The News Herald (Willoughby, OH)
When other side arrives, savor every moment
As pandemic has reinforced, ‘what’s next’ is not always guaranteed
There is something eerie in a sense about watching high school student-athletes capture a state championship, in turn reaching the pinnacle of their sport.
After all the years of sacrifice, hours toiling away from the spotlight and firmly within it, the moment comes.
And then it’s gone.
In soccer, it’s time at MAPFRE Stadium in Columbus for the next match.
In football, it’s time at Tom Benson Hall of Fame Stadium in Canton for the operations crew to prepare for a looming title tilt.
In track and field, athletes may need to rush to their next event and make way for a group of athletes from another event under the tent.
In other words, the time to savor, in the venue of competition and culmination, is fleeting at best.
And there’s something, as great as the fanfare back home may be, that just doesn’t match the feeling of immediacy.
In “The West Wing,” the longrunning and revered NBC drama about White House staff from earlier this millennium, President Bartlet would look at his staff and say, “What’s next?”
Maybe now, as the world pauses, including high school sports, we should realize how much of a problem that concept is.
Not to be repetitive, but just to be perfectly clear, there are much larger priorities in the world at the moment than high school sports.
We need to take care of our neighbors. We need to flatten the curve. We need to defeat one of the biggest collective enemies of our lifetimes.
But strictly speaking in a high school sports sense, when we do arrive at the other side of this, hopefully it will be a time for all of us to remember that “what’s next” isn’t nearly as important as “what’s now.”
Because, as we have discovered in such a difficult manner, you really never know.
• From The News-Herald coverage area, the Mentor boys basketball team never could have dreamed its thrilling 7672 Division I regional semifinal double-overtime victory over Medina was going to be the end of the road.
• Richmond Heights’ boys basketball team never could have fathomed a trip to the Canton Fieldhouse for a 60-47 D-IV regional semifinal win over
Warren JFK was going to be it.
• Cornerstone Christian’s girls hoops team never could have envisioned being in Columbus but not ever determining its D-IV state final four fate, with a 49-39 win over Buckeye Central in a regional final being its last game.
• Gilmour’s hockey team never could have imagined a 4-1 Kent District final victory over Mentor would be the final time it would take the ice — and not at Nationwide.
Our area’s state-qualifying wrestlers never could have thought district would be their last tournament of the season.
Anyone associated with high school sports, from studentathletes to coaches to administrators to families to fans and beyond, we cringe at the notion of having opportunity taken away “too early.”
We think of the ways life can intervene and hope beyond hope that success or lack thereof is dictated in competition instead.
It’s like that feeling of empathy that peaks when a great track and field athlete steps into the blocks, get 20 meters into the race, grabs for their hamstring and pulls up lame.
You want that power to dictate fate to be in a given athlete’s or team’s hands.
To this day, every so often I still think of the 2007 Mentor boys soccer team, which was told before departing for a D-I state semifinal that year that the match was canceled. The Cardinals had to forfeit their regional final win from three days prior because of the use of two players deemed ineligible by an OHSAA rules interpretation. Word didn’t come until they were ready to leave campus that Tuesday night.
Those players had to go from thinking about how to embark on winning a final-four match and an attempt at school and personal history to their season essentially being over before the bus even left the parking lot. Their raw emotion was understandable — and still would be to this day.
There is such a feeling of helplessness sometimes when life intervenes, and there is really no right way to process it.
Quite frankly, we all feel that way at the moment, as the world battles this coronavirus pandemic.
We hope our individual actions add up and make a difference so we can get to the other side.
There is no telling when that other side will come, which is even more nervewracking.

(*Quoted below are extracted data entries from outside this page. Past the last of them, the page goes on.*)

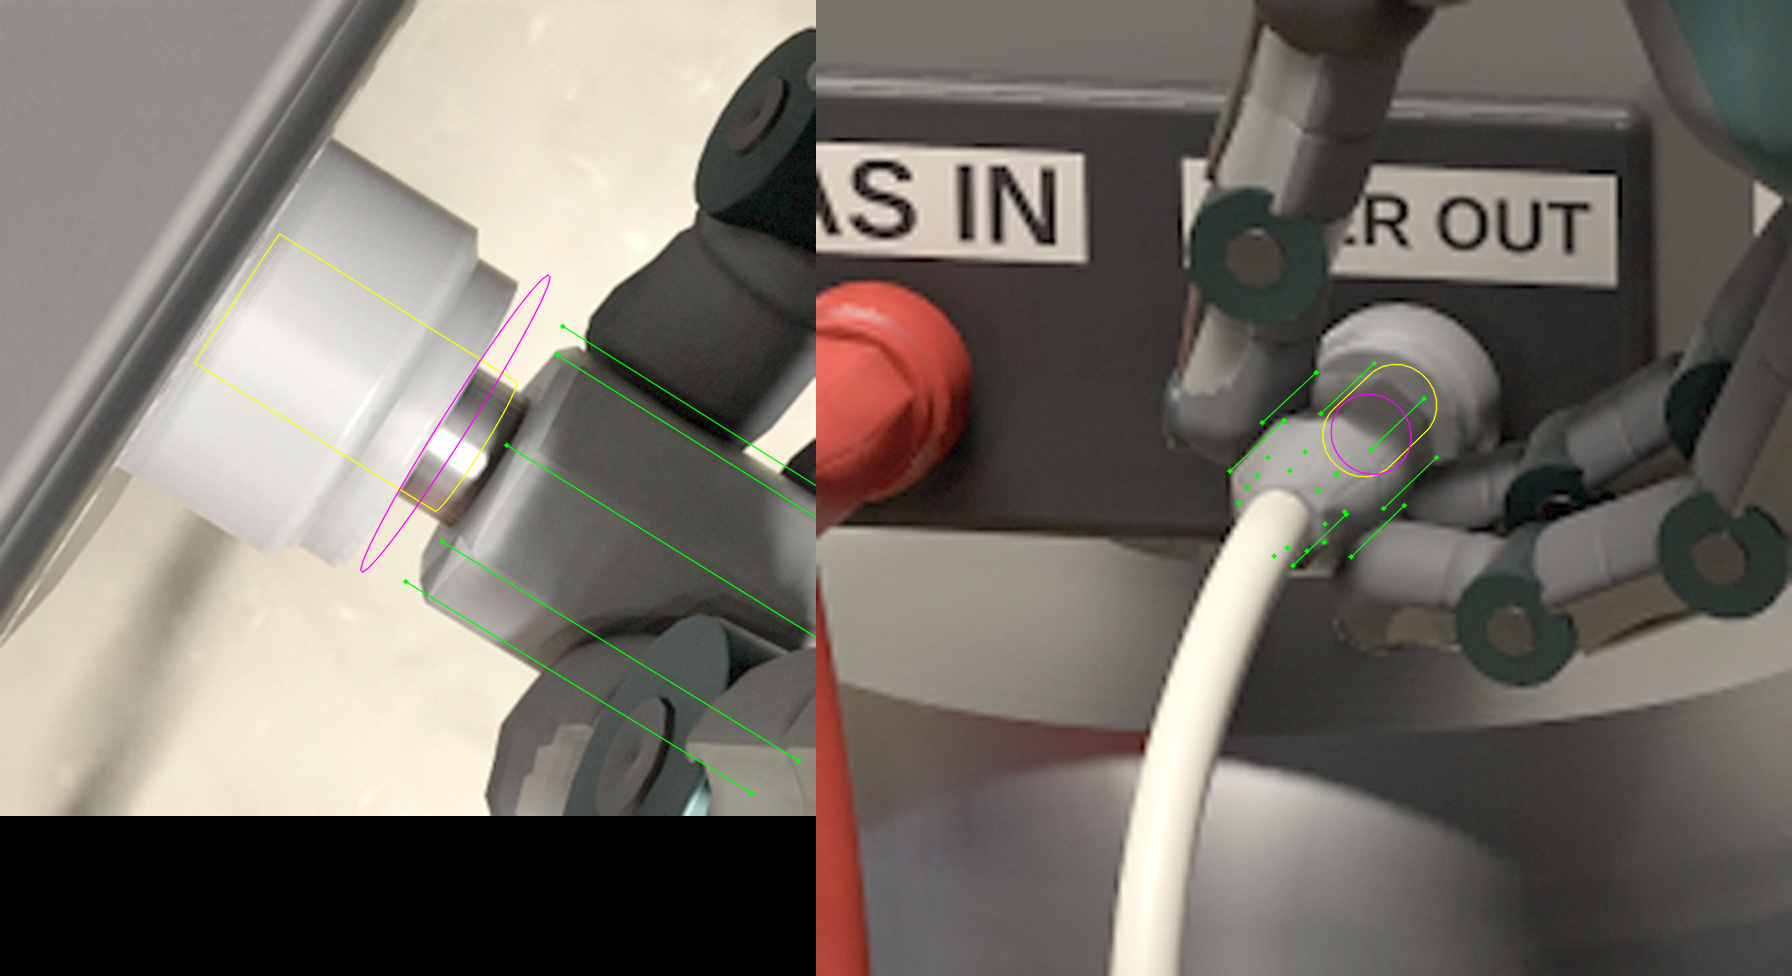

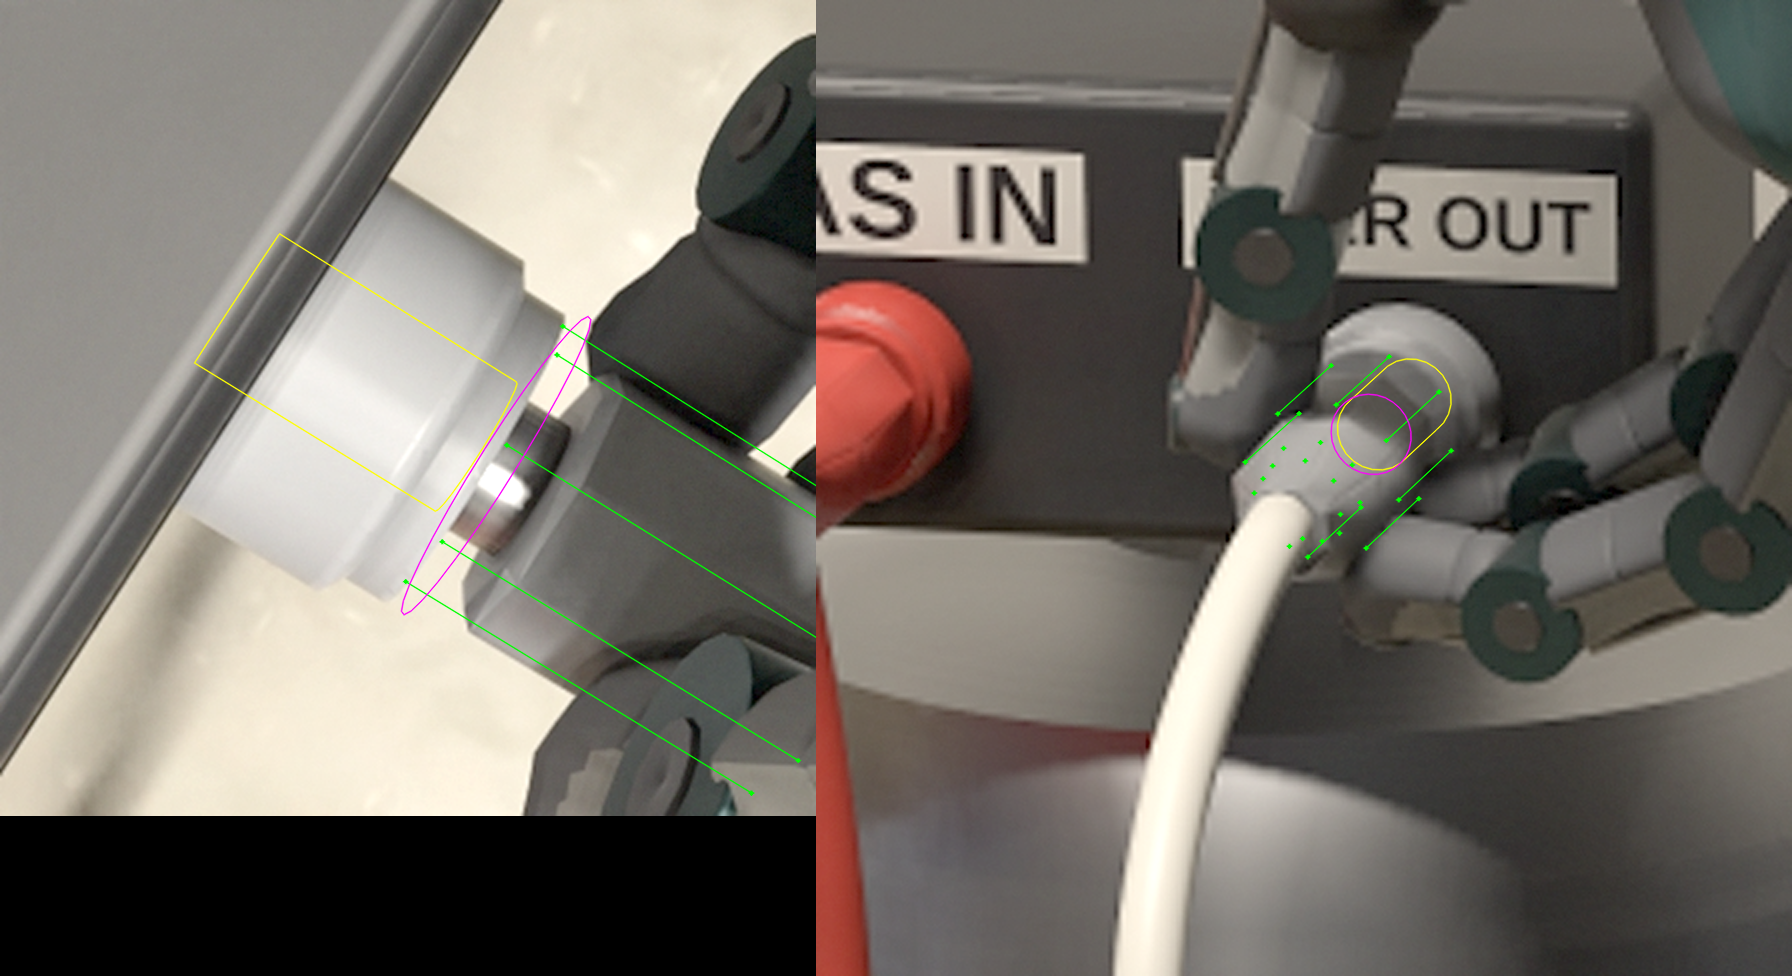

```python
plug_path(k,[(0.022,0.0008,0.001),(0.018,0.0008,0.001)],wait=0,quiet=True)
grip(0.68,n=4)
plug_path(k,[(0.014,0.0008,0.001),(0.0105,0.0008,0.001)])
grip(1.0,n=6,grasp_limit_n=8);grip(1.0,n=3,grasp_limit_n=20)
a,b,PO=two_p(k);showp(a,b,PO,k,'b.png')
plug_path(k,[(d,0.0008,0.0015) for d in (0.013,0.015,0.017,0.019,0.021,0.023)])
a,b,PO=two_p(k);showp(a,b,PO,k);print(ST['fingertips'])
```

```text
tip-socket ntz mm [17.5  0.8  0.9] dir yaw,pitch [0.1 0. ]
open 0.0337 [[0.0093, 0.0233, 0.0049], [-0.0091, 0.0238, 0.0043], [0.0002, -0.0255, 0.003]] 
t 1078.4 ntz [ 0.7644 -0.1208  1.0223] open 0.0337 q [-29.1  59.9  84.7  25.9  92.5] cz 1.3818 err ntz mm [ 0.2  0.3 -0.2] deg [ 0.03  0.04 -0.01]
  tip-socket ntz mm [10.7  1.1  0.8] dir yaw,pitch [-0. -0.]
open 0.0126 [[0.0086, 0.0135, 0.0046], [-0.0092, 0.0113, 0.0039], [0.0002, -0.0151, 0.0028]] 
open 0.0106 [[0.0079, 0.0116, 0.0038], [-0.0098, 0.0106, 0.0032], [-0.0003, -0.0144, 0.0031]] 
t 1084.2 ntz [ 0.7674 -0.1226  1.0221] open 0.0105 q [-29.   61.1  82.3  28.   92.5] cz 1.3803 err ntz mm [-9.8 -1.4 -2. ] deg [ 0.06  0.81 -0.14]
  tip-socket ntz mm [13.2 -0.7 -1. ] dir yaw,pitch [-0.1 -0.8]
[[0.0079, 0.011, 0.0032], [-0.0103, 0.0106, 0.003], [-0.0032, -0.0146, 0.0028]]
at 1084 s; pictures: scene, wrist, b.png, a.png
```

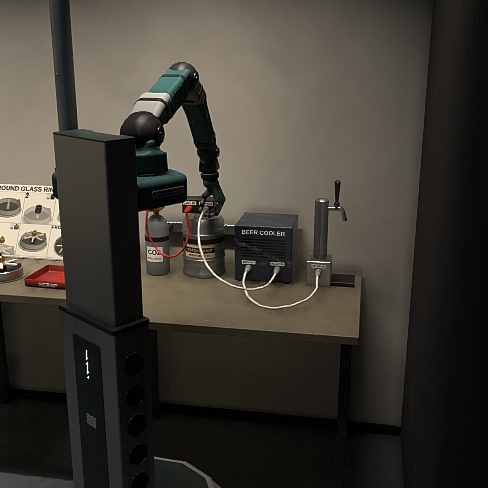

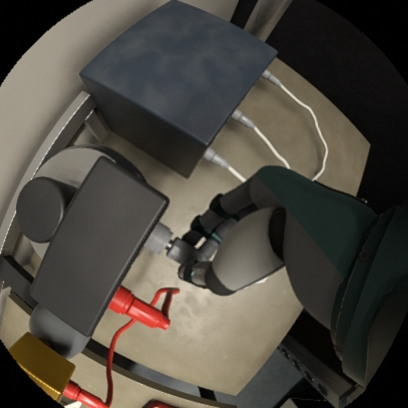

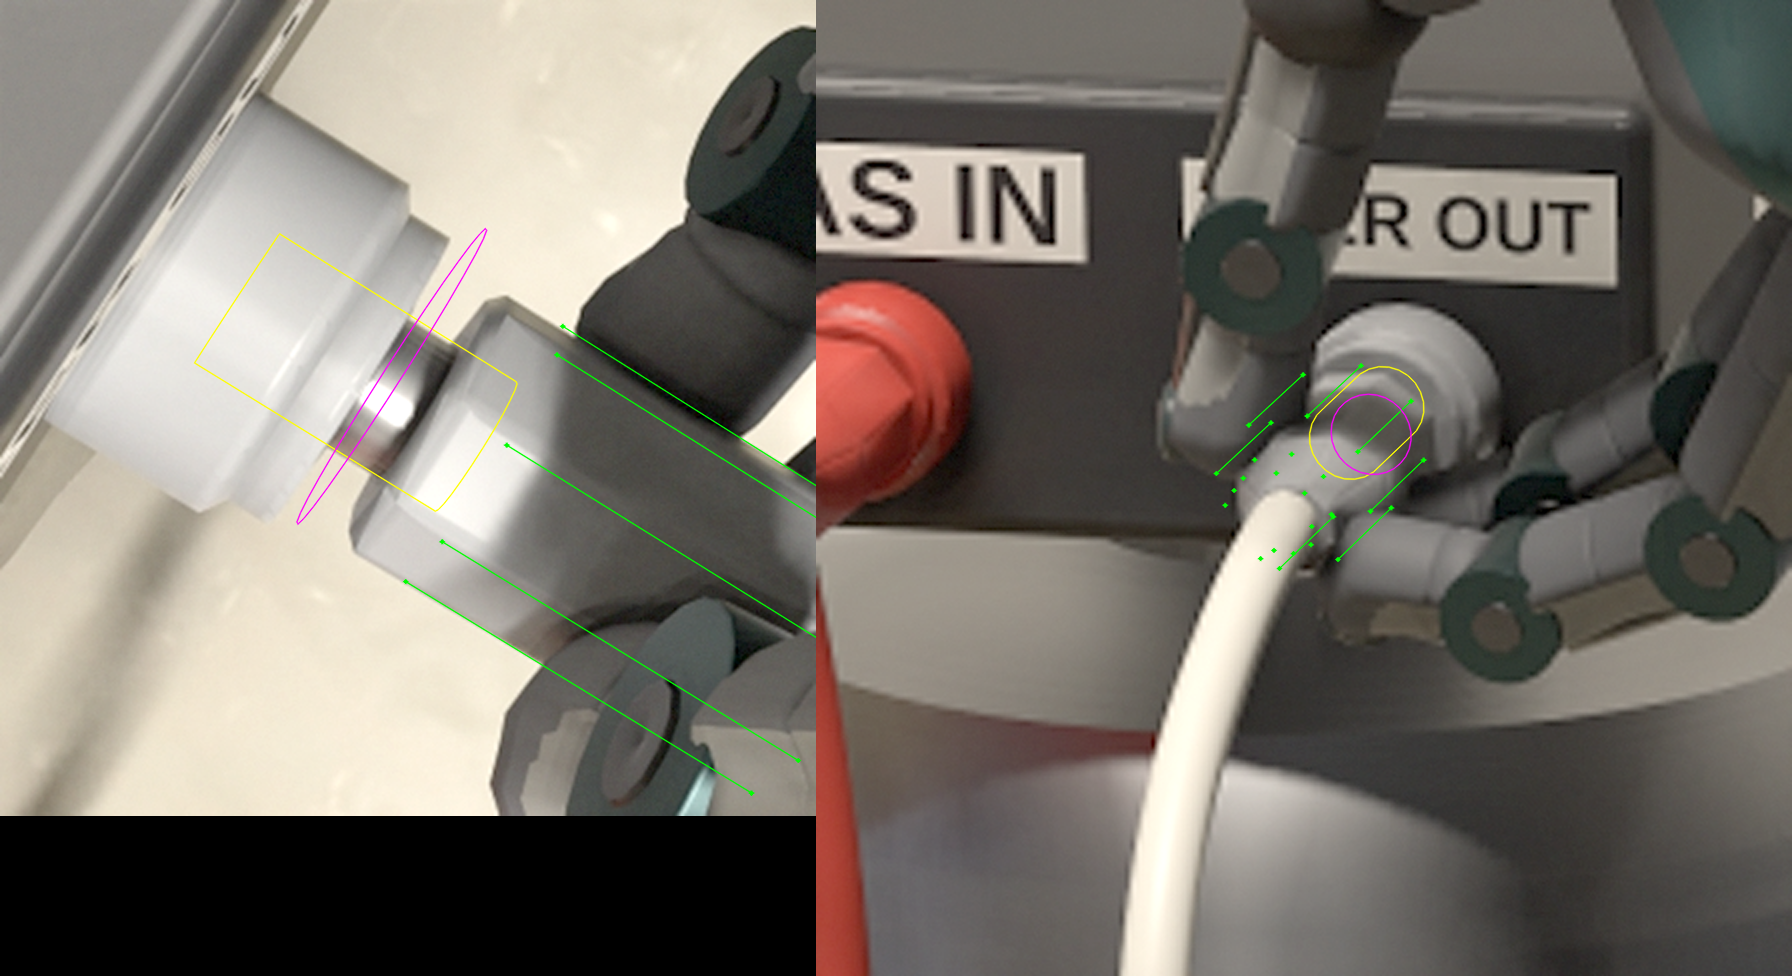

Again, strictly speaking in a high school sports sense, all we know is winter sports are done, essentially rendering those that didn’t get to state completion an asterisk for this season.
Spring sports? Well, after Gov. Mike DeWine extended the closure of schools until May 1, there is no sugarcoating it: The chances of seeing baseball, lacrosse, softball, tennis and track and field in 2020 is looking bleak, as we try valiantly to hold on to optimism in that regard.
There is talk — and, granted, nothing more for the time being — of a realistic chance of fall sports running into issues up and down the sports landscape, too, including at the high school level.
So, in short, we don’t know when we will emerge on the other side with high school sports up and running as we’ve known them.
When we do, though, here is a wish for all of us.
Let’s clutch the present just a little bit tighter, more near and dear to our heart than ever before.
Let’s appreciate what today brought — and maybe not quite as much as what tomorrow will bring.
Let’s treasure what seems menial.
And above all, when the grand stages do return again, let’s savor those moments just a little bit longer.
Let’s ensure studentathletes and their communities don’t lose sight of the pinnacle and what it should mean to them.
Don’t rush them off the stage.
Because as we’re discovering with life paused as we know it, you just never know what’s next.